People who know me well are surprised to learn that I have coveted one of these phones since I saw the first ad and wondered whether the price would come down (fortunately, yes) and whether you had to pass a “cool test” to own one (fortunately, no).

I confess there are times when the possibilities of perpetual connectivity overwhelm me and I long for simpler times and the satisfying whine of a good fax machine. But this looked like an opportunity to ratchet up my technological savvy, which is a good thing, even if it is a bit intimidating. I reminded myself that Barack Obama gets the whole connectivity thing; John McCain doesn’t. And look what happened.

I have no desire to run for office, but I would like to embrace the 21st century – and to have a little fun while I’m doing it.

It has long been possible to live your entire life without ever NOT being on the phone. And it is now possible to NEVER be disconnected from the internet and your email, your music, your investments, your calendar, your photo album or your favorite movies.

The mental shift from thinking of a computer as a piece of work equipment to regarding it as a necessary companion to leisure time or the act of breathing can be daunting. It’s not so much the technology as the portability that has changed our lives.

I used to make fun of people who couldn’t handle a simple trip to the grocery store without talking on their mobile phones, as though their trenchant observations on the state of the produce (“The tomatoes look like plastic, but the zucchini is good …”) were just too insightful not to share. But eventually I became what I disdained; it’s actually pretty convenient to be able to call home to find out if we need laundry detergent or cat litter.

Now instead of laughing at people who cannot stand any sort of connectivity vacuum, I am working on becoming the person who pulls out her phone, easily and effortlessly, during dinnertime conversations to resolve disputes or to find answers to questions that arise. (“No, Saving Private Ryan didn’t win the Best Picture Oscar in 1998. Shakespeare in Love did.” Or, “Vince Dooley came to Georgia as football coach in 1964 and became AD in 1979.”)

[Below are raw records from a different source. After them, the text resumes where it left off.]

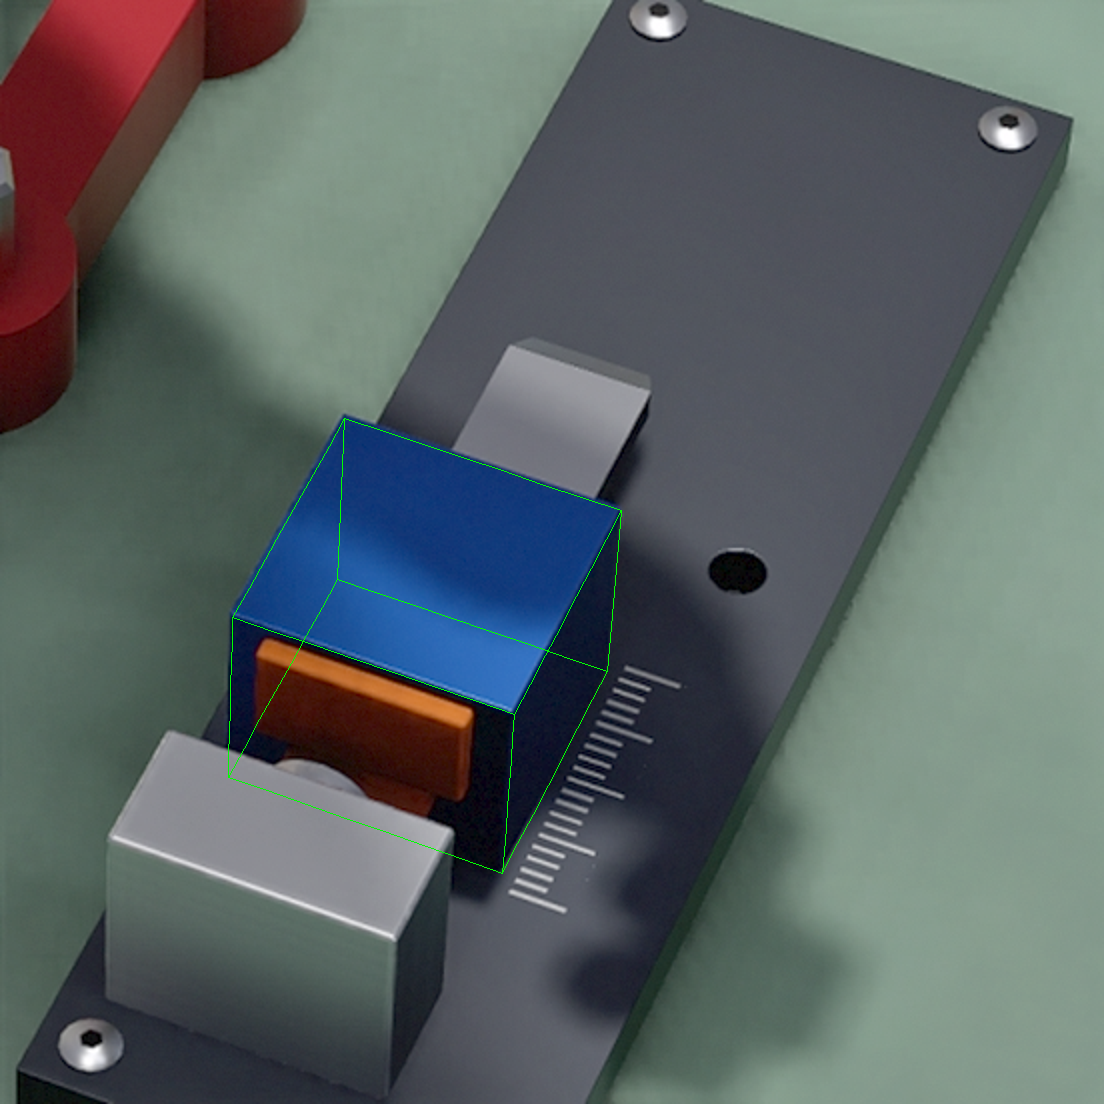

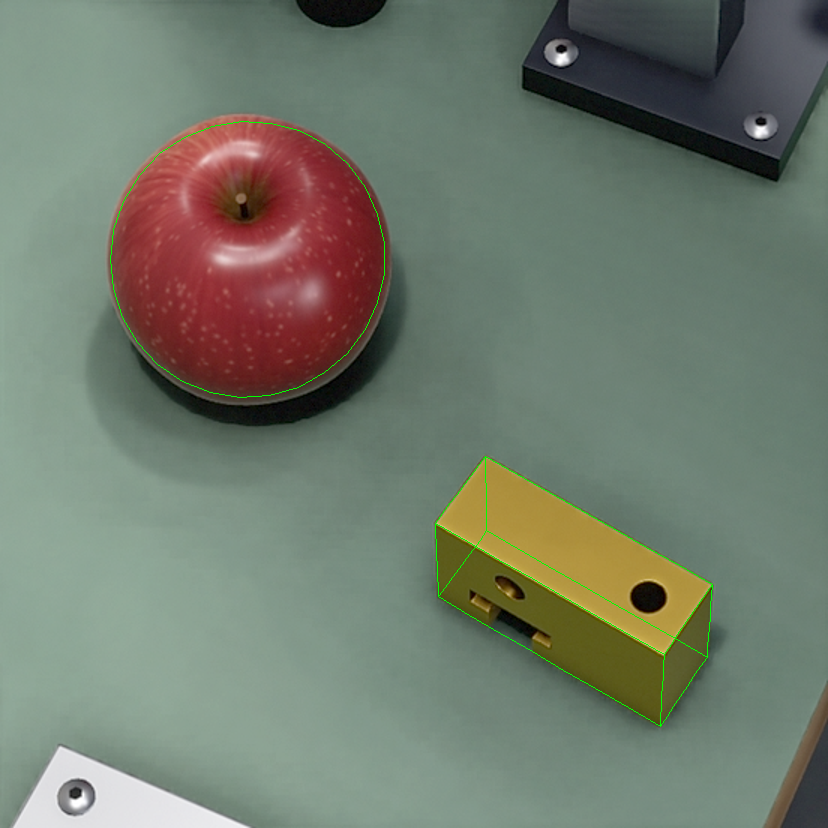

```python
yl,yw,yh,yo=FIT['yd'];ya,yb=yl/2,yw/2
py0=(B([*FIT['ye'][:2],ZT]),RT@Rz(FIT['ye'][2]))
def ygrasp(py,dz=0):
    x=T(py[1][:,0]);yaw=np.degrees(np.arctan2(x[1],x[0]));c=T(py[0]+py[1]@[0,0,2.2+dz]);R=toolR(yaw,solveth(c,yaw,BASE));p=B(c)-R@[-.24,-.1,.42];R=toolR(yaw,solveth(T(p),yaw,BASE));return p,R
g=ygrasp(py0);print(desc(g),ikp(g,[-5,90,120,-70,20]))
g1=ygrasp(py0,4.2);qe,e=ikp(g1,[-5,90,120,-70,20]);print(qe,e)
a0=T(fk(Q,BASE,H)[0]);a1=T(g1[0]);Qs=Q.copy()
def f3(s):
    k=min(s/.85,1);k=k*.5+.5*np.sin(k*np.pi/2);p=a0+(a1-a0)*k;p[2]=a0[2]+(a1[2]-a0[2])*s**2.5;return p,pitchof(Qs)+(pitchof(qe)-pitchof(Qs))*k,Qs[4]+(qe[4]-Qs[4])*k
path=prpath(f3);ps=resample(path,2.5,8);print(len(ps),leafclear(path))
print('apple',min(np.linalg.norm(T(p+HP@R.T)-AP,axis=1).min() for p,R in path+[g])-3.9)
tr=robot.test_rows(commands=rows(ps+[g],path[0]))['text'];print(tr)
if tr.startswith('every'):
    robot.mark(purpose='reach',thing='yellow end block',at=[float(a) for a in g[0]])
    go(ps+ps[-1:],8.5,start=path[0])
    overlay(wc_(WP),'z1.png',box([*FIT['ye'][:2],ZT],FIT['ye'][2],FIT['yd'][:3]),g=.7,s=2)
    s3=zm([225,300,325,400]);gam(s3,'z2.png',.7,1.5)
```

But it takes practice – and the occasional humiliation – to achieve such proficiency. The second day I had my new toy I took it to work and carried it around very ostentatiously, making sure that all my younger colleagues saw it and had the opportunity to be impressed.

On the third day, I broke it – or at least rendered it unusable in some way I have yet to figure. There was nothing but a white screen.

My personal electronic shoppers, contacted via land line, were puzzled, too. They pointed out, gently, that there are only two buttons on the phone and suggested I try them both. I did, to no avail.

Thoroughly humbled, I found my way, again via land line, to Tech Support, where a nice young man with a calm voice and reassuring manner got me out of my techno-jam in about 20 seconds.

I think he was a little disappointed when I turned down his kind offer to talk me through the process of uploading all my music. I’m going to be taking this connectivity thing a little slower. But I appreciate the backup.